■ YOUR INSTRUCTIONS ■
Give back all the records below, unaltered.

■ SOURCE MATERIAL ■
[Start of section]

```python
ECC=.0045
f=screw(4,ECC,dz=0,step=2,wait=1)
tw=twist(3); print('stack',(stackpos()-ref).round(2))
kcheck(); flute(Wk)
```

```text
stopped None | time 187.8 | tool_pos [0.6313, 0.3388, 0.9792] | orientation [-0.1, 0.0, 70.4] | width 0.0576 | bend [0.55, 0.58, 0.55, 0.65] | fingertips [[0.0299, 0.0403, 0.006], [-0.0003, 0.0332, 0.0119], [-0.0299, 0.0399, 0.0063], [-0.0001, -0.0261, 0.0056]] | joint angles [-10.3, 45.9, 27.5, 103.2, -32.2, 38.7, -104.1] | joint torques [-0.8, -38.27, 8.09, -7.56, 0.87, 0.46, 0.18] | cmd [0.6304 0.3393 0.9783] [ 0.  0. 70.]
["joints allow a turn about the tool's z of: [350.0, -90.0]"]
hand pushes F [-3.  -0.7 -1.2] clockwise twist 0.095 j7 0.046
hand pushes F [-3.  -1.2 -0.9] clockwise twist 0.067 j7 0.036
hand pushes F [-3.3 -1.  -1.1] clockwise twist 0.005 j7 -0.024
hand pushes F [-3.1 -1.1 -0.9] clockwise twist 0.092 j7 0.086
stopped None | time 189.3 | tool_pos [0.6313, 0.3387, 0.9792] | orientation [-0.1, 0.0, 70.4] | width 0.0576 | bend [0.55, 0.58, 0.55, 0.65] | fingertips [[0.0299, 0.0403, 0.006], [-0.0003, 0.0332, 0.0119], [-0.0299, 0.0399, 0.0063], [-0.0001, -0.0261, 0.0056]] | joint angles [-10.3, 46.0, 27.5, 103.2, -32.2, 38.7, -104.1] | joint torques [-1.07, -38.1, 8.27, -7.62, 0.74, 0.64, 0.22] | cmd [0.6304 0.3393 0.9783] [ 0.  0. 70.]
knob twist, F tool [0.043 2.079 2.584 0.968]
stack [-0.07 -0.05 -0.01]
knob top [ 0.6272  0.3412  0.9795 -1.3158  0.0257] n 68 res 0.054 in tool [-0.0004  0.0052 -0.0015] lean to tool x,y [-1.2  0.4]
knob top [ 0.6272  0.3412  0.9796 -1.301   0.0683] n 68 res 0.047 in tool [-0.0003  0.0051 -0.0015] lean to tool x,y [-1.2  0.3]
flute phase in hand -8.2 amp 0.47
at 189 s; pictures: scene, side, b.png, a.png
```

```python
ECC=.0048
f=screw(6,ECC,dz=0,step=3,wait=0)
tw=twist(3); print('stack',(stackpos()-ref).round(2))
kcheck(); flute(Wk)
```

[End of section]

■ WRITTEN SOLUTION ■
```python
ECC=.0045
f=screw(4,ECC,dz=0,step=2,wait=1)
tw=twist(3); print('stack',(stackpos()-ref).round(2))
kcheck(); flute(Wk)
```

```text
stopped None | time 187.8 | tool_pos [0.6313, 0.3388, 0.9792] | orientation [-0.1, 0.0, 70.4] | width 0.0576 | bend [0.55, 0.58, 0.55, 0.65] | fingertips [[0.0299, 0.0403, 0.006], [-0.0003, 0.0332, 0.0119], [-0.0299, 0.0399, 0.0063], [-0.0001, -0.0261, 0.0056]] | joint angles [-10.3, 45.9, 27.5, 103.2, -32.2, 38.7, -104.1] | joint torques [-0.8, -38.27, 8.09, -7.56, 0.87, 0.46, 0.18] | cmd [0.6304 0.3393 0.9783] [ 0.  0. 70.]
["joints allow a turn about the tool's z of: [350.0, -90.0]"]
hand pushes F [-3.  -0.7 -1.2] clockwise twist 0.095 j7 0.046
hand pushes F [-3.  -1.2 -0.9] clockwise twist 0.067 j7 0.036
hand pushes F [-3.3 -1.  -1.1] clockwise twist 0.005 j7 -0.024
hand pushes F [-3.1 -1.1 -0.9] clockwise twist 0.092 j7 0.086
stopped None | time 189.3 | tool_pos [0.6313, 0.3387, 0.9792] | orientation [-0.1, 0.0, 70.4] | width 0.0576 | bend [0.55, 0.58, 0.55, 0.65] | fingertips [[0.0299, 0.0403, 0.006], [-0.0003, 0.0332, 0.0119], [-0.0299, 0.0399, 0.0063], [-0.0001, -0.0261, 0.0056]] | joint angles [-10.3, 46.0, 27.5, 103.2, -32.2, 38.7, -104.1] | joint torques [-1.07, -38.1, 8.27, -7.62, 0.74, 0.64, 0.22] | cmd [0.6304 0.3393 0.9783] [ 0.  0. 70.]
knob twist, F tool [0.043 2.079 2.584 0.968]
stack [-0.07 -0.05 -0.01]
knob top [ 0.6272  0.3412  0.9795 -1.3158  0.0257] n 68 res 0.054 in tool [-0.0004  0.0052 -0.0015] lean to tool x,y [-1.2  0.4]
knob top [ 0.6272  0.3412  0.9796 -1.301   0.0683] n 68 res 0.047 in tool [-0.0003  0.0051 -0.0015] lean to tool x,y [-1.2  0.3]
flute phase in hand -8.2 amp 0.47
at 189 s; pictures: scene, side, b.png, a.png
```

```python
ECC=.0048
f=screw(6,ECC,dz=0,step=3,wait=0)
tw=twist(3); print('stack',(stackpos()-ref).round(2))
kcheck(); flute(Wk)
```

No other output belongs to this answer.